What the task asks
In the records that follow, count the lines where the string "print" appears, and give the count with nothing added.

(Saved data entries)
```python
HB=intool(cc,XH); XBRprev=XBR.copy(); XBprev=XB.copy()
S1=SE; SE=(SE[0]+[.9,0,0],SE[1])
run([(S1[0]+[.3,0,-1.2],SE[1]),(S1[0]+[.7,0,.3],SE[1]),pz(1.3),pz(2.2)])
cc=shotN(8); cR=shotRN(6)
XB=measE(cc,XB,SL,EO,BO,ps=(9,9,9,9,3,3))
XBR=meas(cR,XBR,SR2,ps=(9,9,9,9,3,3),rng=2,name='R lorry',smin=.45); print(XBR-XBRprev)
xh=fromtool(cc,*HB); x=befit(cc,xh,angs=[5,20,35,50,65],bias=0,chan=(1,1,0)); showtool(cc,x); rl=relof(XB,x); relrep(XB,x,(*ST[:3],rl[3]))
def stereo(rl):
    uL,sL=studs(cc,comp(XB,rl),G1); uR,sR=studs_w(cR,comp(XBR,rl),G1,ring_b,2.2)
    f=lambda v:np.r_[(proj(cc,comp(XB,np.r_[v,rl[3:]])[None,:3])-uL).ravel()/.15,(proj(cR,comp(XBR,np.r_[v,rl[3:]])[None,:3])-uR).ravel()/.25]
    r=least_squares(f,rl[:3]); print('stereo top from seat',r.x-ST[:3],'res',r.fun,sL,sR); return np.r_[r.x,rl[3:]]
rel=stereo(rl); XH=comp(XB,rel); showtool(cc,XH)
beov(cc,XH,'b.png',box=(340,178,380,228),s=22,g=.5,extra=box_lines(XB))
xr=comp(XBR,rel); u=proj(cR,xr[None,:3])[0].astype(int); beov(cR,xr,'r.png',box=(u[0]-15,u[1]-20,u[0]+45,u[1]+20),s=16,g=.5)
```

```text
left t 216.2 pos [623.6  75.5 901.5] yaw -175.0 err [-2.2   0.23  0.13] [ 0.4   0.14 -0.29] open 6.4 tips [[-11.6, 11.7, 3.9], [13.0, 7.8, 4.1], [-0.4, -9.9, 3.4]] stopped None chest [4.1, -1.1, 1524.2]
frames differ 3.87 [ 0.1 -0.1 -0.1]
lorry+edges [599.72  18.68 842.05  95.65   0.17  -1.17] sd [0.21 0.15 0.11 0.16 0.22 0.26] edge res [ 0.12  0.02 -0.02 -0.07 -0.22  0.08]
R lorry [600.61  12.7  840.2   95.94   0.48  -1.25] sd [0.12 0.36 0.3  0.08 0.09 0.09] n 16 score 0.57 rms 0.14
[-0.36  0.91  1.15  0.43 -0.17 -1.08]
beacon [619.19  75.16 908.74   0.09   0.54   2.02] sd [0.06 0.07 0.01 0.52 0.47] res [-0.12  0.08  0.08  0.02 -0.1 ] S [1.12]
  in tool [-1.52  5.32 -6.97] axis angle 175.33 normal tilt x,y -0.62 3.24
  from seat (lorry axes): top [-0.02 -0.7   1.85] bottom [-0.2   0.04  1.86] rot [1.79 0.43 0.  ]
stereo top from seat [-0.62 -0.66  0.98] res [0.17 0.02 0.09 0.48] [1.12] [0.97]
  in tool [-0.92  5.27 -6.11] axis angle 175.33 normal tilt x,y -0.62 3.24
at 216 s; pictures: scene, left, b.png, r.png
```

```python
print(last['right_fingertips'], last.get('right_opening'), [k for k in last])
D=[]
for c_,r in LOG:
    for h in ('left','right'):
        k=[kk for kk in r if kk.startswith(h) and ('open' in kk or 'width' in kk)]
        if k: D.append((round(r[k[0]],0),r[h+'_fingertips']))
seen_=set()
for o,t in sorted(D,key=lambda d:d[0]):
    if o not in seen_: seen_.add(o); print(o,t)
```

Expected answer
4